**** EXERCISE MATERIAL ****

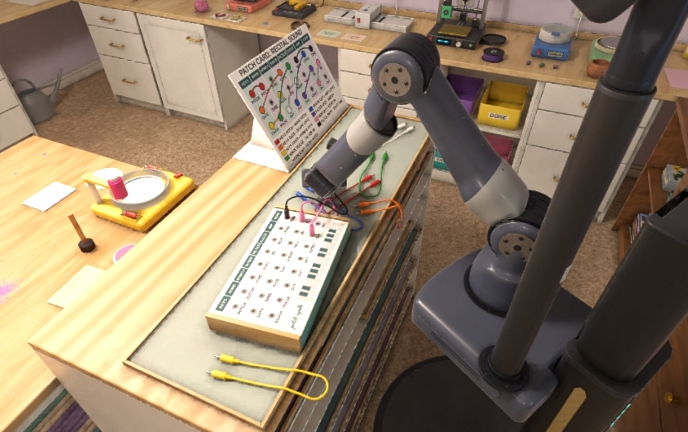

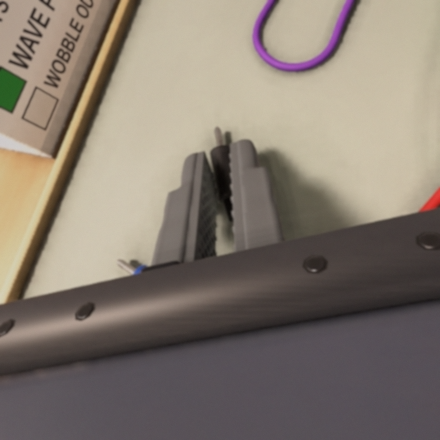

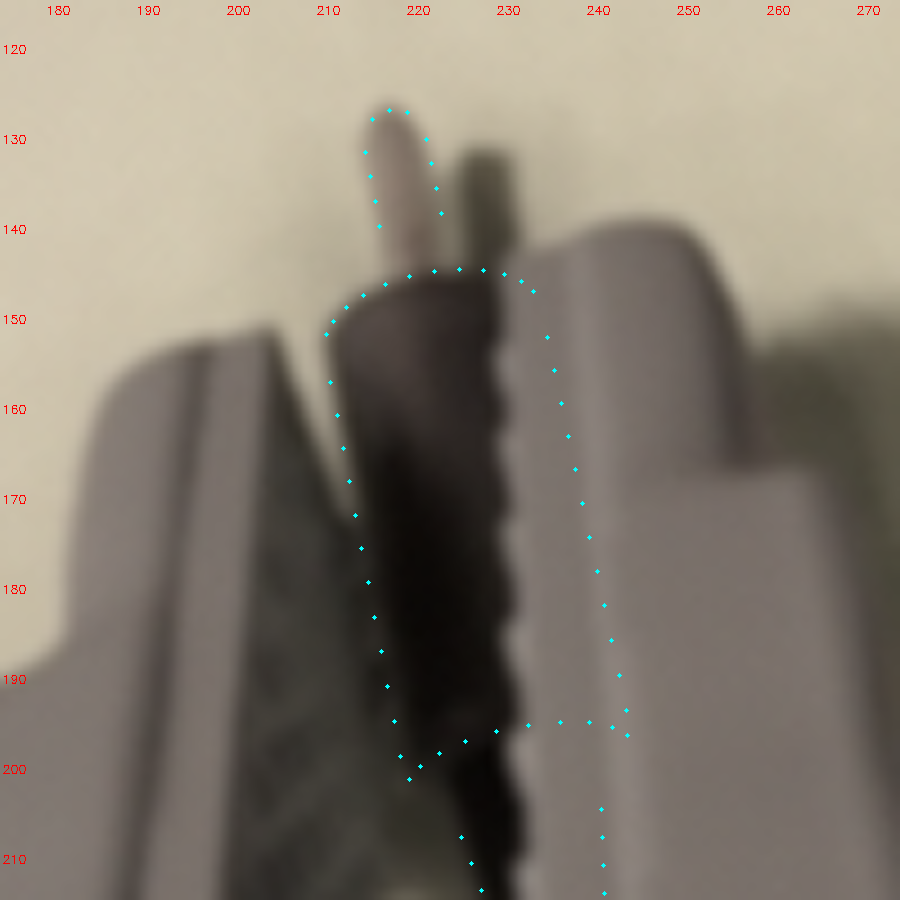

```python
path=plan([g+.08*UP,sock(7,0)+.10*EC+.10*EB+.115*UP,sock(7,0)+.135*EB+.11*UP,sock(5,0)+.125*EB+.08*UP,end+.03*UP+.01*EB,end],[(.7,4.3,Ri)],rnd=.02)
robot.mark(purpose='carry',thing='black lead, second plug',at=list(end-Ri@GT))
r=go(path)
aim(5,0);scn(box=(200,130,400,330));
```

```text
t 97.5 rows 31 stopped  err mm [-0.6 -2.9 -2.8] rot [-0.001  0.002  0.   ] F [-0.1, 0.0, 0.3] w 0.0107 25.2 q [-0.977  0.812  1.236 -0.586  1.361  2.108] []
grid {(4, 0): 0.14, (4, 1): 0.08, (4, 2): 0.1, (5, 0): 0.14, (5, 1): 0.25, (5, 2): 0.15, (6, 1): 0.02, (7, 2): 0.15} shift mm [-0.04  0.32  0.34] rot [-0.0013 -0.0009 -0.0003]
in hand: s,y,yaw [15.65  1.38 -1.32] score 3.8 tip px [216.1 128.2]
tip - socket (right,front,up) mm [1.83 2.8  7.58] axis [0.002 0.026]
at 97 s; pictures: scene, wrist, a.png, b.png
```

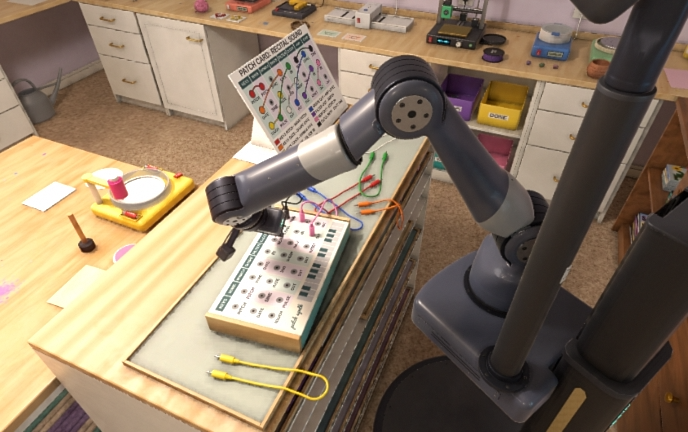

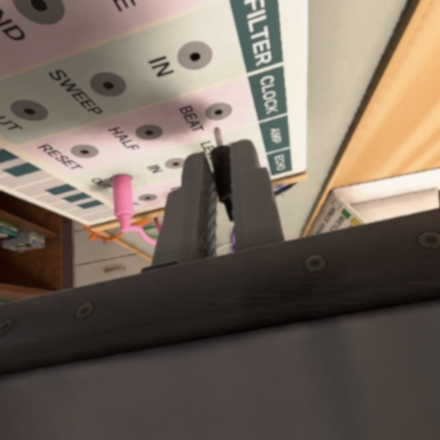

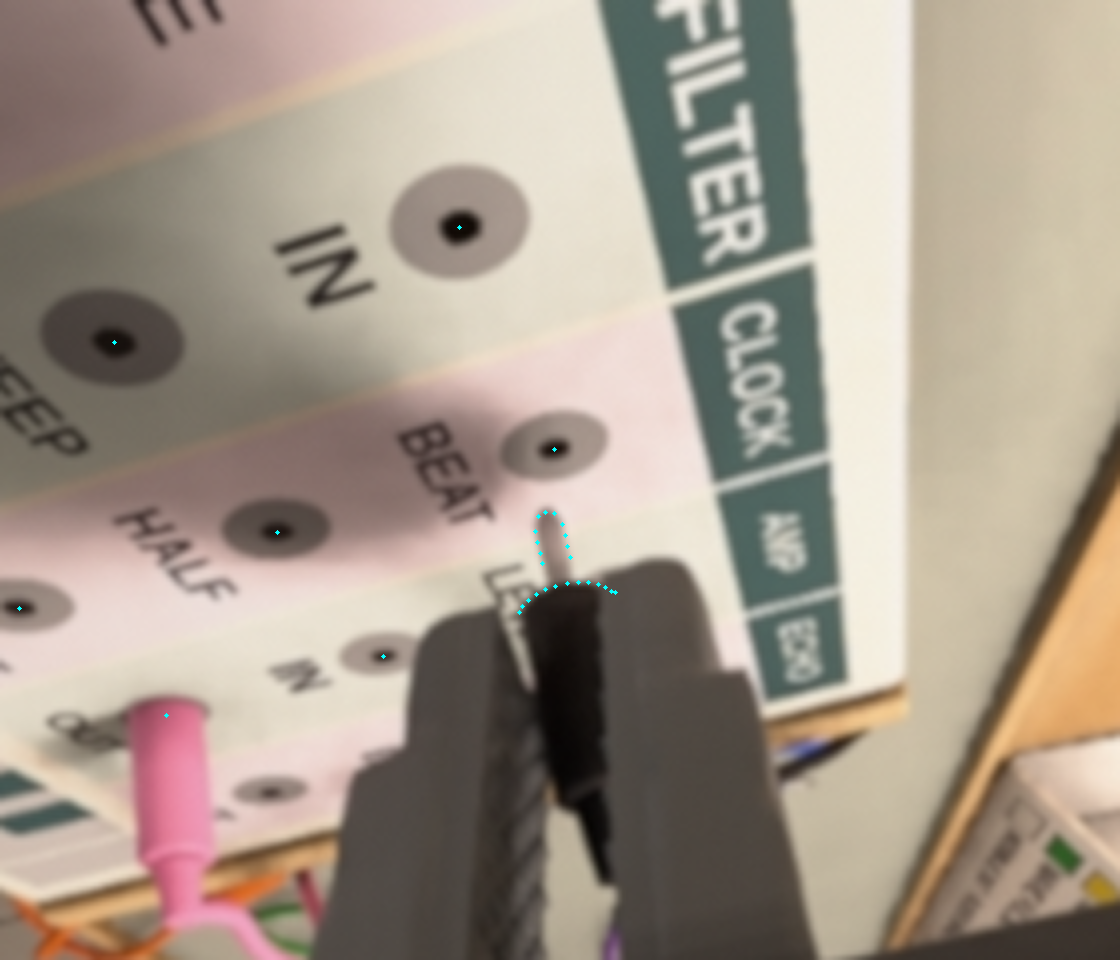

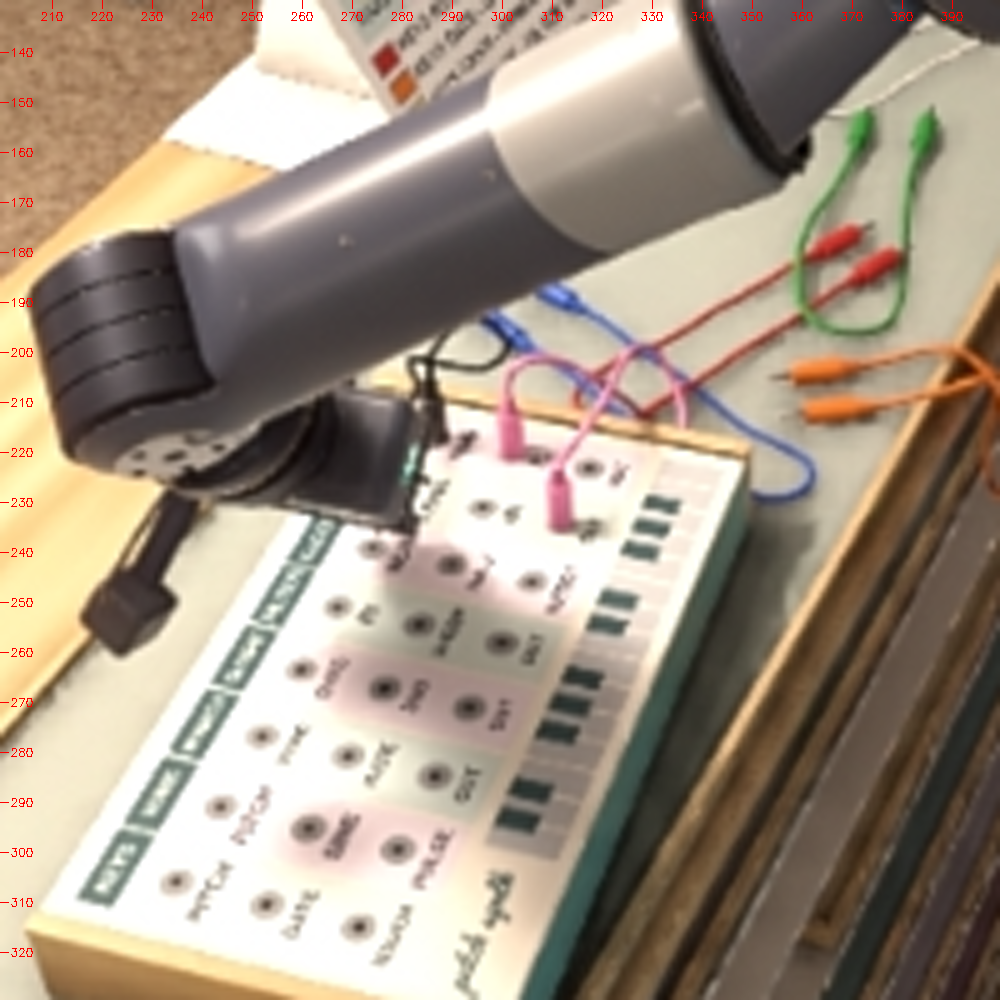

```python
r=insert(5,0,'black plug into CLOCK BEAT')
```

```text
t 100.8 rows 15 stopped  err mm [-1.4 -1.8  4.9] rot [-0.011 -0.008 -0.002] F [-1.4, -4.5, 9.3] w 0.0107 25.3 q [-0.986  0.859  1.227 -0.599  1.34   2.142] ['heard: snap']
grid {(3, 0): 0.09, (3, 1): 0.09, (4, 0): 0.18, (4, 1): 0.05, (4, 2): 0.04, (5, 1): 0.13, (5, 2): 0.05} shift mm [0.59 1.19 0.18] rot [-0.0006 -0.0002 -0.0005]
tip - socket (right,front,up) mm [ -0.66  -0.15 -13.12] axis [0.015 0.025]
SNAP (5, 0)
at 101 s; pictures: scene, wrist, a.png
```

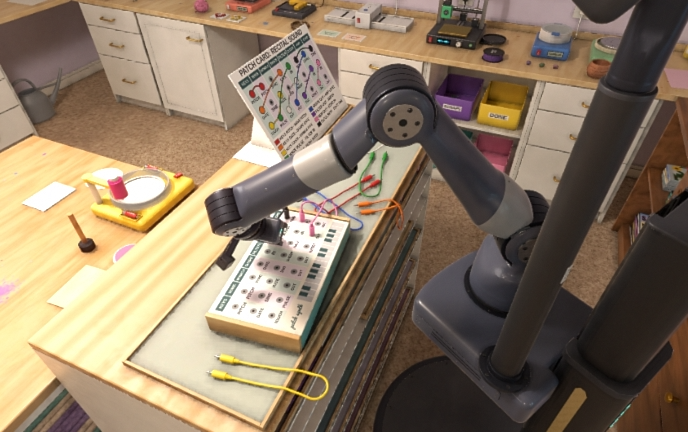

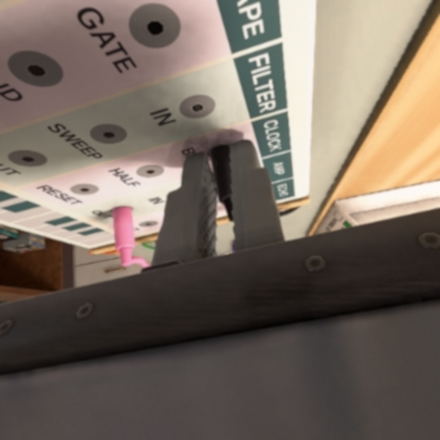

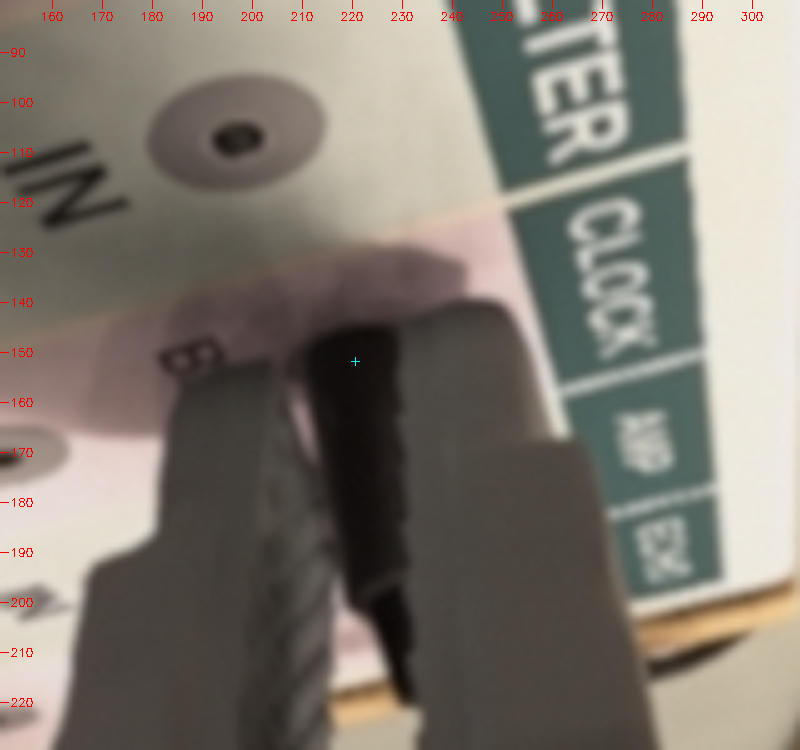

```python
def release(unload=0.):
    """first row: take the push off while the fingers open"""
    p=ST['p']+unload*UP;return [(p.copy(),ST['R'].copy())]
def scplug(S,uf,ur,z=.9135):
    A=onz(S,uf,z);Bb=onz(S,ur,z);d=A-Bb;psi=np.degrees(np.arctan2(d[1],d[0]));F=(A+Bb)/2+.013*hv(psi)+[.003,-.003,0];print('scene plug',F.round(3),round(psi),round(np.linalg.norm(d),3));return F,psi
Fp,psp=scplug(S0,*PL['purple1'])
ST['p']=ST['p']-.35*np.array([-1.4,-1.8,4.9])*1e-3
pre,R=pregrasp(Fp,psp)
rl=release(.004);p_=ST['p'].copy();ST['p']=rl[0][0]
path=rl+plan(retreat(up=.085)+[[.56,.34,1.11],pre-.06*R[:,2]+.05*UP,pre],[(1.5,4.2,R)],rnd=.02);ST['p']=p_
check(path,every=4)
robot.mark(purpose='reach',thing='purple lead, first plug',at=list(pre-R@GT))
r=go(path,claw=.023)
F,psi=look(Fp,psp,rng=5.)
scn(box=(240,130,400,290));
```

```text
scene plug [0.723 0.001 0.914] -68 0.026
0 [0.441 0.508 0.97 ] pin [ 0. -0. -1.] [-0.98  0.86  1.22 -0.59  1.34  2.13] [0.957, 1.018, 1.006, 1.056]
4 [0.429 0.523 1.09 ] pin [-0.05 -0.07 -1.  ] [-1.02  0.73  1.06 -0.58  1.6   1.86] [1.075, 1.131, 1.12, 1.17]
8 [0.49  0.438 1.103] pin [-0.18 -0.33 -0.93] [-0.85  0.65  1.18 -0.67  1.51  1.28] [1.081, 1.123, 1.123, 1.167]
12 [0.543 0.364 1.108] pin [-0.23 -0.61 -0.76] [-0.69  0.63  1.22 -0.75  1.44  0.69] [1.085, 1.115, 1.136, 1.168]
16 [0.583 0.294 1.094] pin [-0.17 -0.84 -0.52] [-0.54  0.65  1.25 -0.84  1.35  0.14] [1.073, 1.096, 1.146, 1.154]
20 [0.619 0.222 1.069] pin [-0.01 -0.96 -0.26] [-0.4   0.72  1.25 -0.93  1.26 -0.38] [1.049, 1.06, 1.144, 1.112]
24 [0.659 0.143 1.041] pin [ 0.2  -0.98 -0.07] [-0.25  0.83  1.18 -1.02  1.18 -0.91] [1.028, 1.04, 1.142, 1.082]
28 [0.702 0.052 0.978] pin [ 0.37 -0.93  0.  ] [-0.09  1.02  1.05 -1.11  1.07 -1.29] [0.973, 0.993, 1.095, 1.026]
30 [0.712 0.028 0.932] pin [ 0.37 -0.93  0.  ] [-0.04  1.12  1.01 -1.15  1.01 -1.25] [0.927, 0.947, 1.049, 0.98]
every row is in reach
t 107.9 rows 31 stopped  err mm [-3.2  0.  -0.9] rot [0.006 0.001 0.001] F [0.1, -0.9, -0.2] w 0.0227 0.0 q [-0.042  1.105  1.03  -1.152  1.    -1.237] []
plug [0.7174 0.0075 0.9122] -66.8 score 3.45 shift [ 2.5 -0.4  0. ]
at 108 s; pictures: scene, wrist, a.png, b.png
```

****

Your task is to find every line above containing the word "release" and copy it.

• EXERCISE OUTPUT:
def release(unload=0.):
rl=release(.004);p_=ST['p'].copy();ST['p']=rl[0][0]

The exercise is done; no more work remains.